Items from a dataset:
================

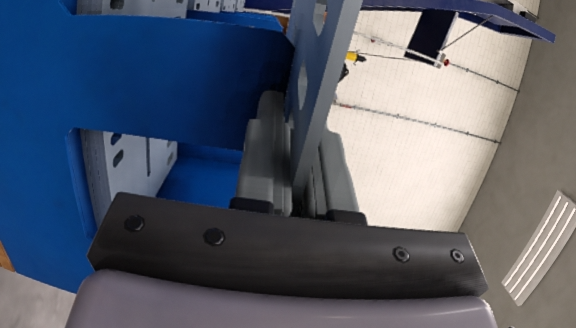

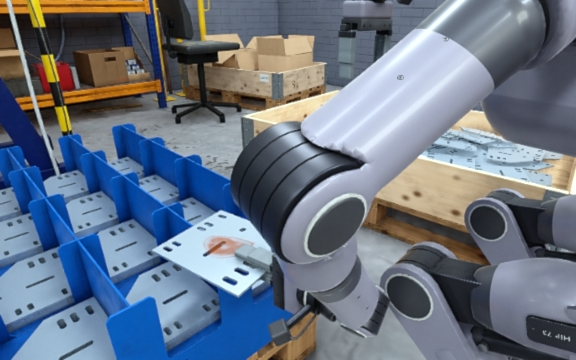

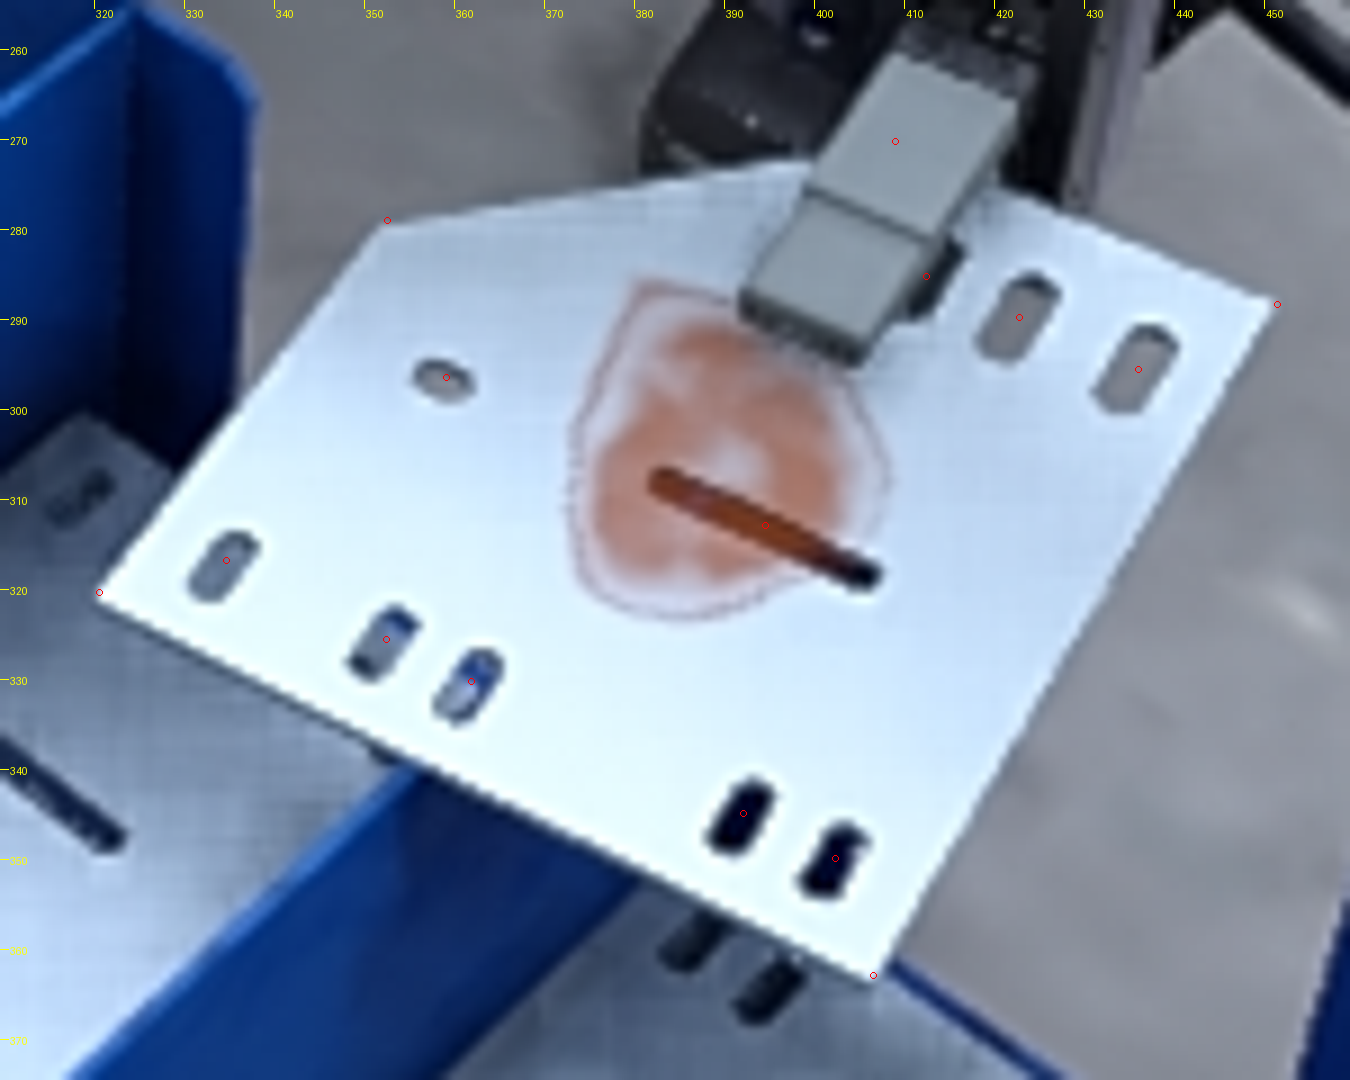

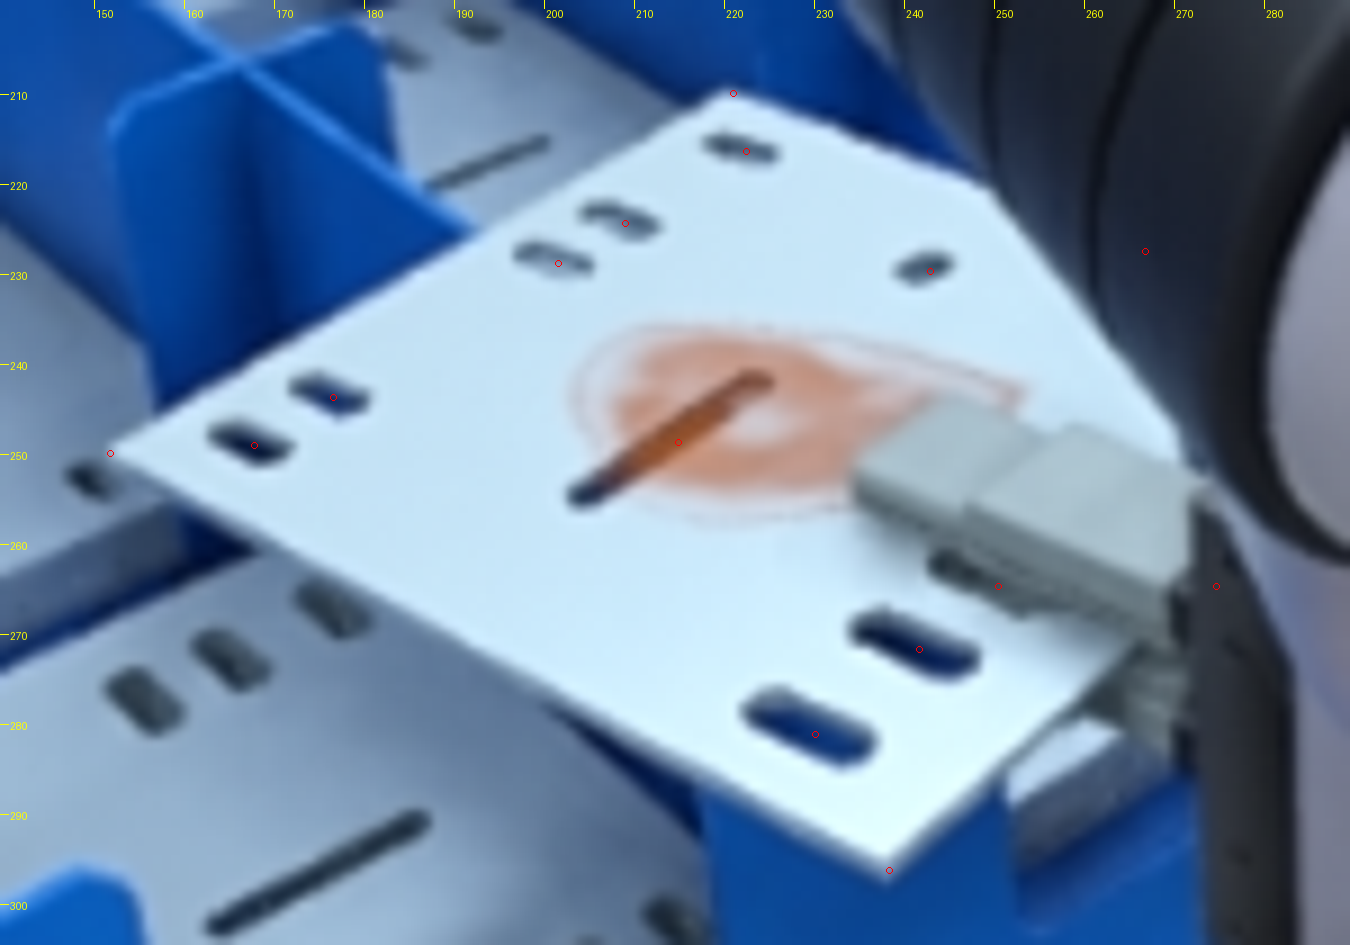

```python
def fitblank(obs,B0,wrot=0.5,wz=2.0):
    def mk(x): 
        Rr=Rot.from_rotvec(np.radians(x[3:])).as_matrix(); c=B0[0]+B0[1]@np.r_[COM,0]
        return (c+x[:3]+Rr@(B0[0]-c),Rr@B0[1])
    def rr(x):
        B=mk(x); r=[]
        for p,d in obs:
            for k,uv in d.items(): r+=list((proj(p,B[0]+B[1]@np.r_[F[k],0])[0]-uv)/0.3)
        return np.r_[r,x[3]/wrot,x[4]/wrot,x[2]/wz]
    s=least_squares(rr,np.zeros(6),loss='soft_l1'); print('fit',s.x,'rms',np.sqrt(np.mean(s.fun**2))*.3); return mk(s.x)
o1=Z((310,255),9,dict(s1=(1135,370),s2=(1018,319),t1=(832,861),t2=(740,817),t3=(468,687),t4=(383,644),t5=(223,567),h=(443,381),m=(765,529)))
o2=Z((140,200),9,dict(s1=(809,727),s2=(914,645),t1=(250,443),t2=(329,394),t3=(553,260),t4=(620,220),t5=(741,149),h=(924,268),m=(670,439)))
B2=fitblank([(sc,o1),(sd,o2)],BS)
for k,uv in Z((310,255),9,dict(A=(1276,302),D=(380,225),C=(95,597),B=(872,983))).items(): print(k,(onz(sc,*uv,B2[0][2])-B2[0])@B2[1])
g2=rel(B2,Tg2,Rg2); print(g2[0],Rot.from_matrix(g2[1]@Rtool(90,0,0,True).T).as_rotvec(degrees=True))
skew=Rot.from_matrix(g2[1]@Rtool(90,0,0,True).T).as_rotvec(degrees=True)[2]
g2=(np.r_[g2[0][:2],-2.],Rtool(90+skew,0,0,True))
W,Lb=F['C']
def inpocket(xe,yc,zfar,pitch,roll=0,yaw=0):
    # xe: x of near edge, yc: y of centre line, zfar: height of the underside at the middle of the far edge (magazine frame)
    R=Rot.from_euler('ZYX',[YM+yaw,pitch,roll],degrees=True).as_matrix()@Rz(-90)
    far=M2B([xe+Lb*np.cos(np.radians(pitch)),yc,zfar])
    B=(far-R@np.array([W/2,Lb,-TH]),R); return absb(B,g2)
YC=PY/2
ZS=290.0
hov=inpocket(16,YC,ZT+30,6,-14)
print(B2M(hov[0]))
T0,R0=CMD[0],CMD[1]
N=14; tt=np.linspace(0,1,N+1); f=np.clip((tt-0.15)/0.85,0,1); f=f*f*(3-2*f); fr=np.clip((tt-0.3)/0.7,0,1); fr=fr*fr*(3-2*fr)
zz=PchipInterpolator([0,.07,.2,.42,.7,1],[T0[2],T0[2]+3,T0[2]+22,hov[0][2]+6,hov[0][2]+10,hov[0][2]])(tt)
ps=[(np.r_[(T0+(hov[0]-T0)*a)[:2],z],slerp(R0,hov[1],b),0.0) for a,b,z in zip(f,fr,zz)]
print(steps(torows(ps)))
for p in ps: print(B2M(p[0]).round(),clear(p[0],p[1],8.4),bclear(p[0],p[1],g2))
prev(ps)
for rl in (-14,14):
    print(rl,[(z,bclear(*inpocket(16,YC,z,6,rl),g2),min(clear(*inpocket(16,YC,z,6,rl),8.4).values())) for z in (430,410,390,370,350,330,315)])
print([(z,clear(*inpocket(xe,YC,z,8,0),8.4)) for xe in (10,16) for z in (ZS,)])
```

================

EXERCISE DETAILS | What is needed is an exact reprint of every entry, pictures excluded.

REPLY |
```python
def fitblank(obs,B0,wrot=0.5,wz=2.0):
    def mk(x): 
        Rr=Rot.from_rotvec(np.radians(x[3:])).as_matrix(); c=B0[0]+B0[1]@np.r_[COM,0]
        return (c+x[:3]+Rr@(B0[0]-c),Rr@B0[1])
    def rr(x):
        B=mk(x); r=[]
        for p,d in obs:
            for k,uv in d.items(): r+=list((proj(p,B[0]+B[1]@np.r_[F[k],0])[0]-uv)/0.3)
        return np.r_[r,x[3]/wrot,x[4]/wrot,x[2]/wz]
    s=least_squares(rr,np.zeros(6),loss='soft_l1'); print('fit',s.x,'rms',np.sqrt(np.mean(s.fun**2))*.3); return mk(s.x)
o1=Z((310,255),9,dict(s1=(1135,370),s2=(1018,319),t1=(832,861),t2=(740,817),t3=(468,687),t4=(383,644),t5=(223,567),h=(443,381),m=(765,529)))
o2=Z((140,200),9,dict(s1=(809,727),s2=(914,645),t1=(250,443),t2=(329,394),t3=(553,260),t4=(620,220),t5=(741,149),h=(924,268),m=(670,439)))
B2=fitblank([(sc,o1),(sd,o2)],BS)
for k,uv in Z((310,255),9,dict(A=(1276,302),D=(380,225),C=(95,597),B=(872,983))).items(): print(k,(onz(sc,*uv,B2[0][2])-B2[0])@B2[1])
g2=rel(B2,Tg2,Rg2); print(g2[0],Rot.from_matrix(g2[1]@Rtool(90,0,0,True).T).as_rotvec(degrees=True))
skew=Rot.from_matrix(g2[1]@Rtool(90,0,0,True).T).as_rotvec(degrees=True)[2]
g2=(np.r_[g2[0][:2],-2.],Rtool(90+skew,0,0,True))
W,Lb=F['C']
def inpocket(xe,yc,zfar,pitch,roll=0,yaw=0):
    # xe: x of near edge, yc: y of centre line, zfar: height of the underside at the middle of the far edge (magazine frame)
    R=Rot.from_euler('ZYX',[YM+yaw,pitch,roll],degrees=True).as_matrix()@Rz(-90)
    far=M2B([xe+Lb*np.cos(np.radians(pitch)),yc,zfar])
    B=(far-R@np.array([W/2,Lb,-TH]),R); return absb(B,g2)
YC=PY/2
ZS=290.0
hov=inpocket(16,YC,ZT+30,6,-14)
print(B2M(hov[0]))
T0,R0=CMD[0],CMD[1]
N=14; tt=np.linspace(0,1,N+1); f=np.clip((tt-0.15)/0.85,0,1); f=f*f*(3-2*f); fr=np.clip((tt-0.3)/0.7,0,1); fr=fr*fr*(3-2*fr)
zz=PchipInterpolator([0,.07,.2,.42,.7,1],[T0[2],T0[2]+3,T0[2]+22,hov[0][2]+6,hov[0][2]+10,hov[0][2]])(tt)
ps=[(np.r_[(T0+(hov[0]-T0)*a)[:2],z],slerp(R0,hov[1],b),0.0) for a,b,z in zip(f,fr,zz)]
print(steps(torows(ps)))
for p in ps: print(B2M(p[0]).round(),clear(p[0],p[1],8.4),bclear(p[0],p[1],g2))
prev(ps)
for rl in (-14,14):
    print(rl,[(z,bclear(*inpocket(16,YC,z,6,rl),g2),min(clear(*inpocket(16,YC,z,6,rl),8.4).values())) for z in (430,410,390,370,350,330,315)])
print([(z,clear(*inpocket(xe,YC,z,8,0),8.4)) for xe in (10,16) for z in (ZS,)])
```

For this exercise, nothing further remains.